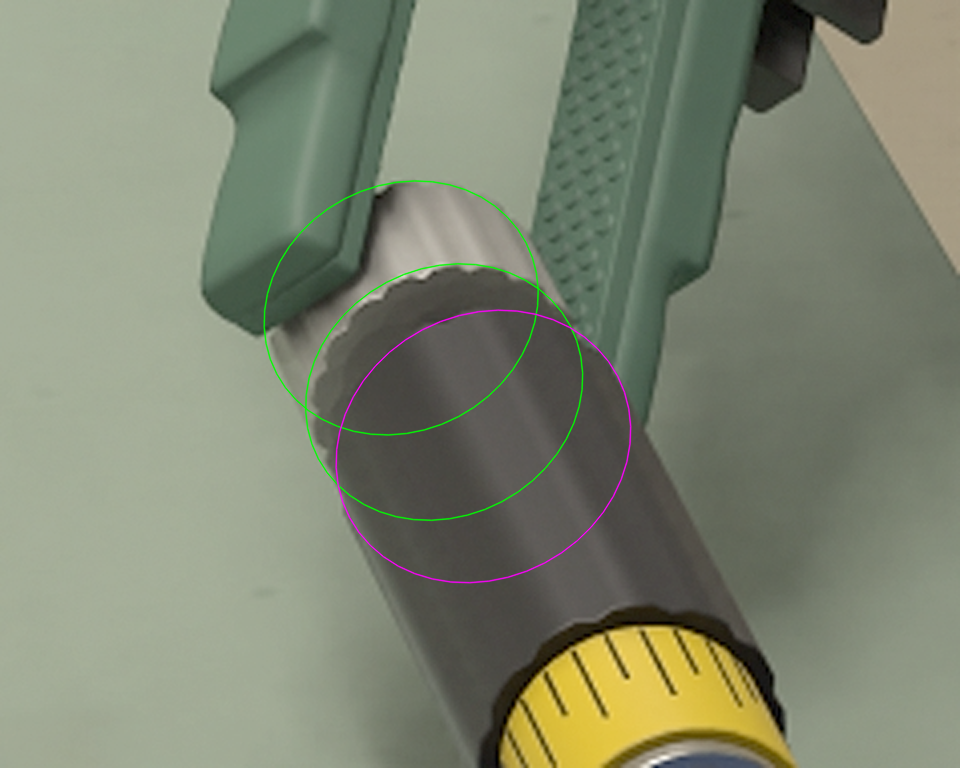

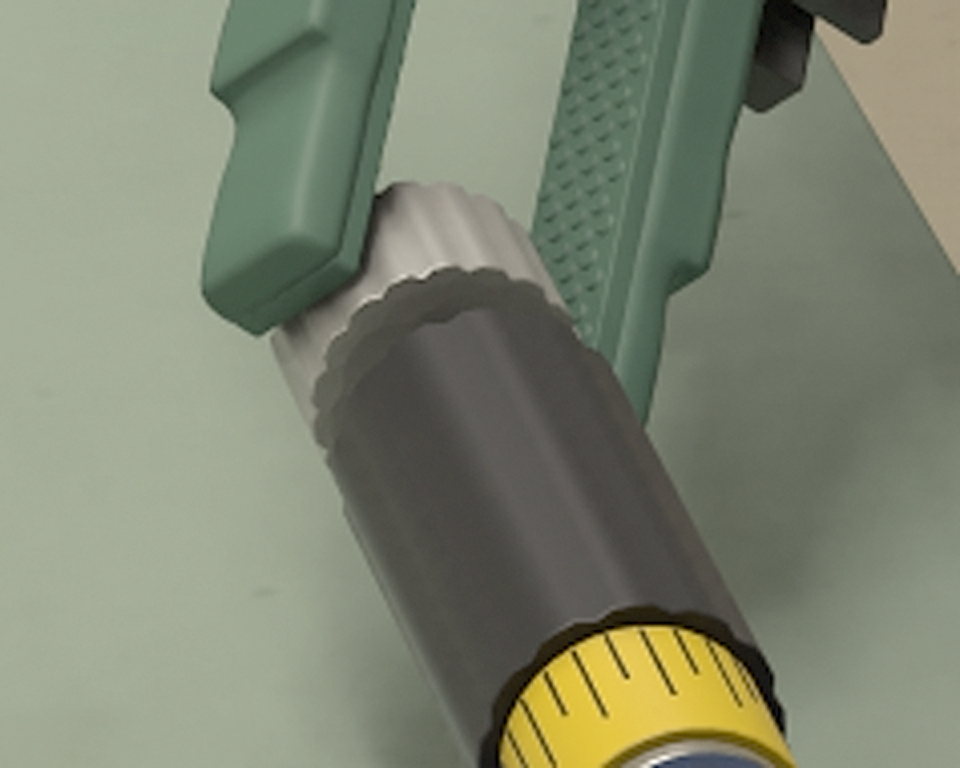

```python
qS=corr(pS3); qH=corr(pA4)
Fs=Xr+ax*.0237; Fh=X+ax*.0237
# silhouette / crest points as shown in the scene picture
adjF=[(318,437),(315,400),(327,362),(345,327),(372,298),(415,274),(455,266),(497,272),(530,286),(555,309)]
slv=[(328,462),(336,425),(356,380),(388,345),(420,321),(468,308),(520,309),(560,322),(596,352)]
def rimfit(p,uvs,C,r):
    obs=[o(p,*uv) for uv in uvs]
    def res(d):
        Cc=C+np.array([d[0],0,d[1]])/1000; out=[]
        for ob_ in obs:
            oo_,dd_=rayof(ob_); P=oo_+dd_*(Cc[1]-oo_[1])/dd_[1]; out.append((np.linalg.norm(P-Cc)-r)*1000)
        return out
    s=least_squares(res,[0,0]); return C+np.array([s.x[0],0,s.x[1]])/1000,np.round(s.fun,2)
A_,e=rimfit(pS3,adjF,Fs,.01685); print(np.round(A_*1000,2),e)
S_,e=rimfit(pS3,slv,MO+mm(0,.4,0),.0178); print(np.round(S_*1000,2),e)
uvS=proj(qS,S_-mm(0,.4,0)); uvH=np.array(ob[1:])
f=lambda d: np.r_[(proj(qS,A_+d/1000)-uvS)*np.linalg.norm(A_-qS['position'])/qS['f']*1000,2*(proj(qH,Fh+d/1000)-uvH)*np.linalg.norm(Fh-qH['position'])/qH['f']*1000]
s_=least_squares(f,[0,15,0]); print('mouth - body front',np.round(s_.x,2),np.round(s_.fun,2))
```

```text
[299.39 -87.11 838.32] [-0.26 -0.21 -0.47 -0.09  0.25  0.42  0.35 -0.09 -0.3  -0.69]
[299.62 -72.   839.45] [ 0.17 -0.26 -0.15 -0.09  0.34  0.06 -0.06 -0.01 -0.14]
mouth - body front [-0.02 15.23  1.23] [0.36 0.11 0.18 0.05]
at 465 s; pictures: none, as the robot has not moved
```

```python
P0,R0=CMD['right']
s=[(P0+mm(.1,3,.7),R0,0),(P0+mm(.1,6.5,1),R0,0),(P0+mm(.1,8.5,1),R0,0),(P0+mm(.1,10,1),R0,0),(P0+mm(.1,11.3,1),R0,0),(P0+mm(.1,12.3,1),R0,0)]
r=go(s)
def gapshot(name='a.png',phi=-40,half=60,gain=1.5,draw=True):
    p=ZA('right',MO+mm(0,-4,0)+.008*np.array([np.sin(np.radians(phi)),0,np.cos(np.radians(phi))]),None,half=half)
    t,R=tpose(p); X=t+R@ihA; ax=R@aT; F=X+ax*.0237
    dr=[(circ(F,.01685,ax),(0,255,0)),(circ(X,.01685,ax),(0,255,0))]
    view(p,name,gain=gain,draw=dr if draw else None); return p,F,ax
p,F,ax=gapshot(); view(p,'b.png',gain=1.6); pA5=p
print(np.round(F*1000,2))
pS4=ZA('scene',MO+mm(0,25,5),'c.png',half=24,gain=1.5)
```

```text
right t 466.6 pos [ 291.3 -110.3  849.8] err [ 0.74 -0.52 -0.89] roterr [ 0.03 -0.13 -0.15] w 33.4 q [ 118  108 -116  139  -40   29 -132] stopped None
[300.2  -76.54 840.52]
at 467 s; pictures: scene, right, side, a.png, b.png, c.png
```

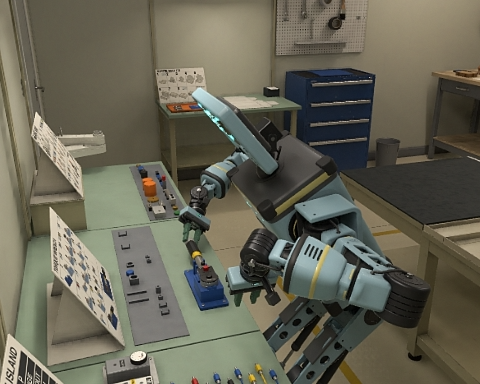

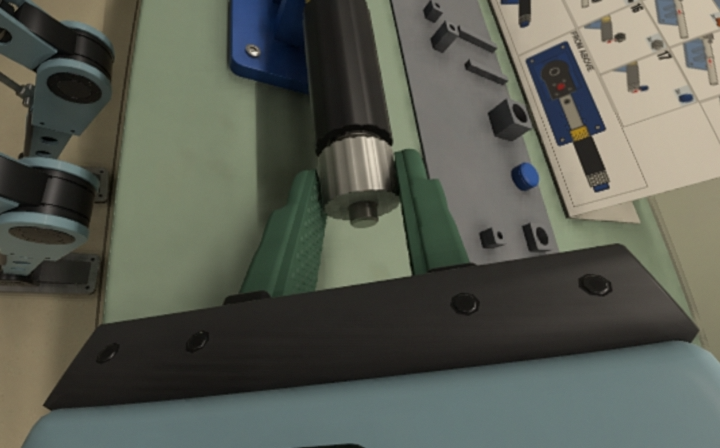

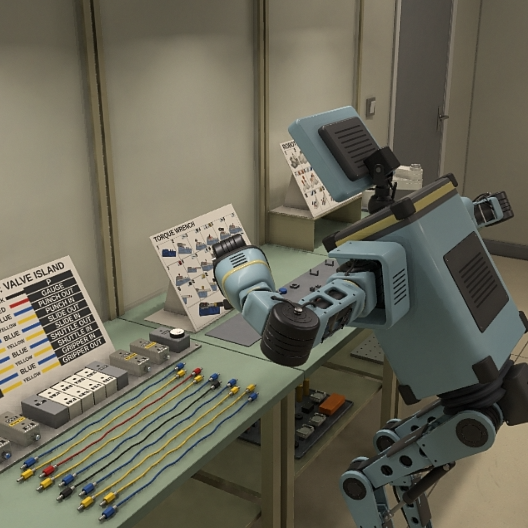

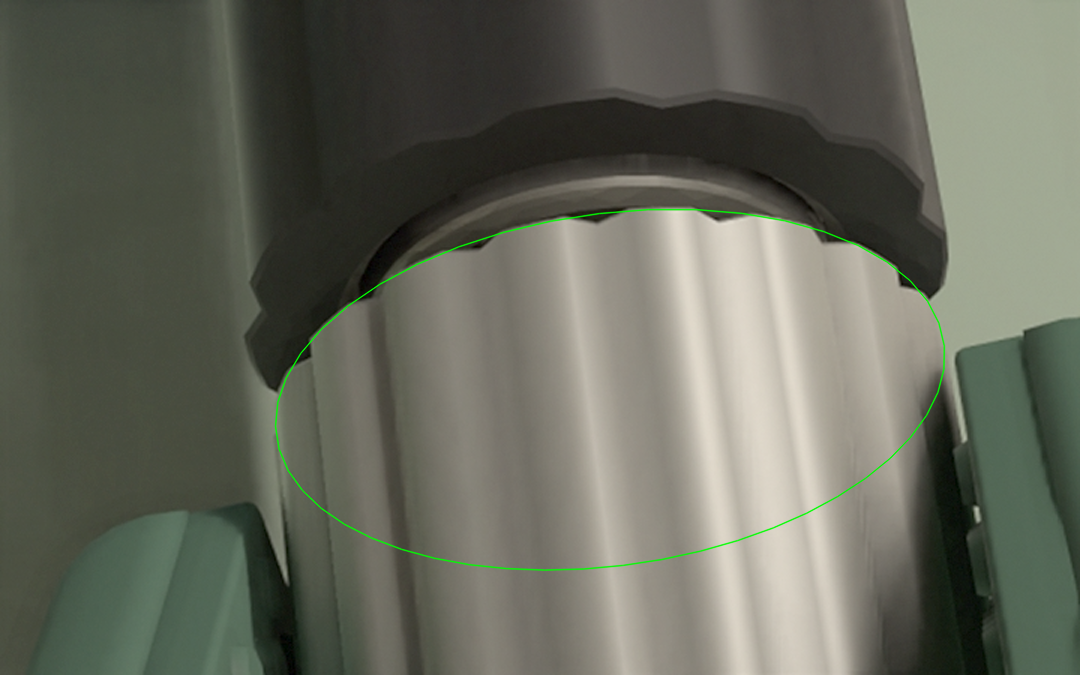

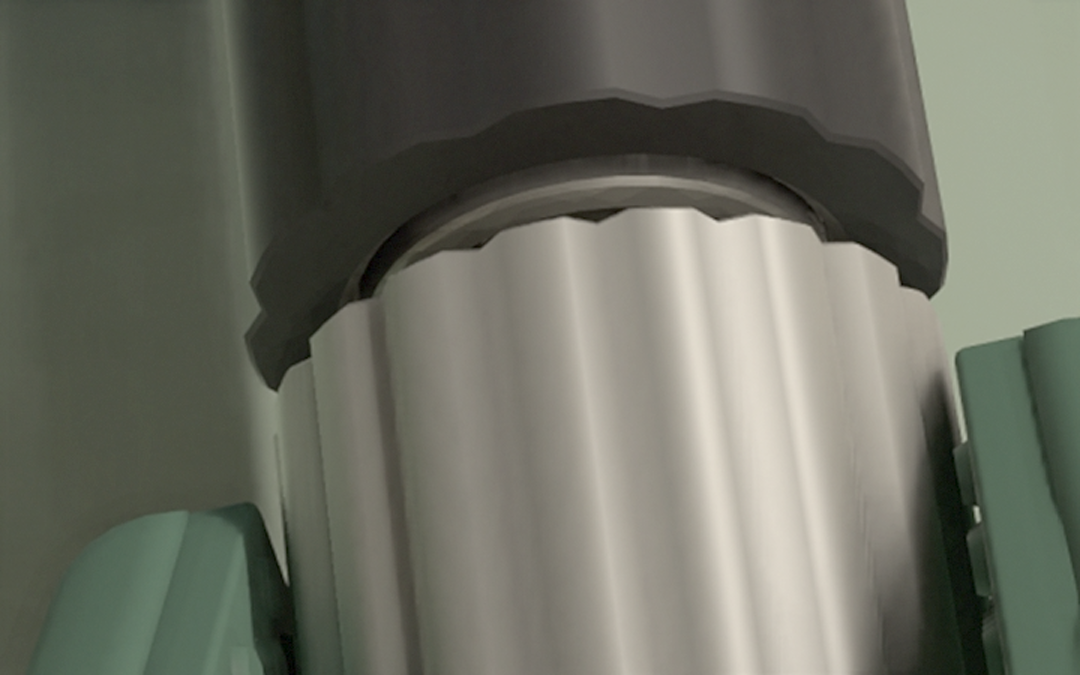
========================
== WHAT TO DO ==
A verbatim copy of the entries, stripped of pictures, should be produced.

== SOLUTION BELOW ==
```python
qS=corr(pS3); qH=corr(pA4)
Fs=Xr+ax*.0237; Fh=X+ax*.0237
# silhouette / crest points as shown in the scene picture
adjF=[(318,437),(315,400),(327,362),(345,327),(372,298),(415,274),(455,266),(497,272),(530,286),(555,309)]
slv=[(328,462),(336,425),(356,380),(388,345),(420,321),(468,308),(520,309),(560,322),(596,352)]
def rimfit(p,uvs,C,r):
    obs=[o(p,*uv) for uv in uvs]
    def res(d):
        Cc=C+np.array([d[0],0,d[1]])/1000; out=[]
        for ob_ in obs:
            oo_,dd_=rayof(ob_); P=oo_+dd_*(Cc[1]-oo_[1])/dd_[1]; out.append((np.linalg.norm(P-Cc)-r)*1000)
        return out
    s=least_squares(res,[0,0]); return C+np.array([s.x[0],0,s.x[1]])/1000,np.round(s.fun,2)
A_,e=rimfit(pS3,adjF,Fs,.01685); print(np.round(A_*1000,2),e)
S_,e=rimfit(pS3,slv,MO+mm(0,.4,0),.0178); print(np.round(S_*1000,2),e)
uvS=proj(qS,S_-mm(0,.4,0)); uvH=np.array(ob[1:])
f=lambda d: np.r_[(proj(qS,A_+d/1000)-uvS)*np.linalg.norm(A_-qS['position'])/qS['f']*1000,2*(proj(qH,Fh+d/1000)-uvH)*np.linalg.norm(Fh-qH['position'])/qH['f']*1000]
s_=least_squares(f,[0,15,0]); print('mouth - body front',np.round(s_.x,2),np.round(s_.fun,2))
```

```text
[299.39 -87.11 838.32] [-0.26 -0.21 -0.47 -0.09  0.25  0.42  0.35 -0.09 -0.3  -0.69]
[299.62 -72.   839.45] [ 0.17 -0.26 -0.15 -0.09  0.34  0.06 -0.06 -0.01 -0.14]
mouth - body front [-0.02 15.23  1.23] [0.36 0.11 0.18 0.05]
at 465 s; pictures: none, as the robot has not moved
```

```python
P0,R0=CMD['right']
s=[(P0+mm(.1,3,.7),R0,0),(P0+mm(.1,6.5,1),R0,0),(P0+mm(.1,8.5,1),R0,0),(P0+mm(.1,10,1),R0,0),(P0+mm(.1,11.3,1),R0,0),(P0+mm(.1,12.3,1),R0,0)]
r=go(s)
def gapshot(name='a.png',phi=-40,half=60,gain=1.5,draw=True):
    p=ZA('right',MO+mm(0,-4,0)+.008*np.array([np.sin(np.radians(phi)),0,np.cos(np.radians(phi))]),None,half=half)
    t,R=tpose(p); X=t+R@ihA; ax=R@aT; F=X+ax*.0237
    dr=[(circ(F,.01685,ax),(0,255,0)),(circ(X,.01685,ax),(0,255,0))]
    view(p,name,gain=gain,draw=dr if draw else None); return p,F,ax
p,F,ax=gapshot(); view(p,'b.png',gain=1.6); pA5=p
print(np.round(F*1000,2))
pS4=ZA('scene',MO+mm(0,25,5),'c.png',half=24,gain=1.5)
```

```text
right t 466.6 pos [ 291.3 -110.3  849.8] err [ 0.74 -0.52 -0.89] roterr [ 0.03 -0.13 -0.15] w 33.4 q [ 118  108 -116  139  -40   29 -132] stopped None
[300.2  -76.54 840.52]
at 467 s; pictures: scene, right, side, a.png, b.png, c.png
```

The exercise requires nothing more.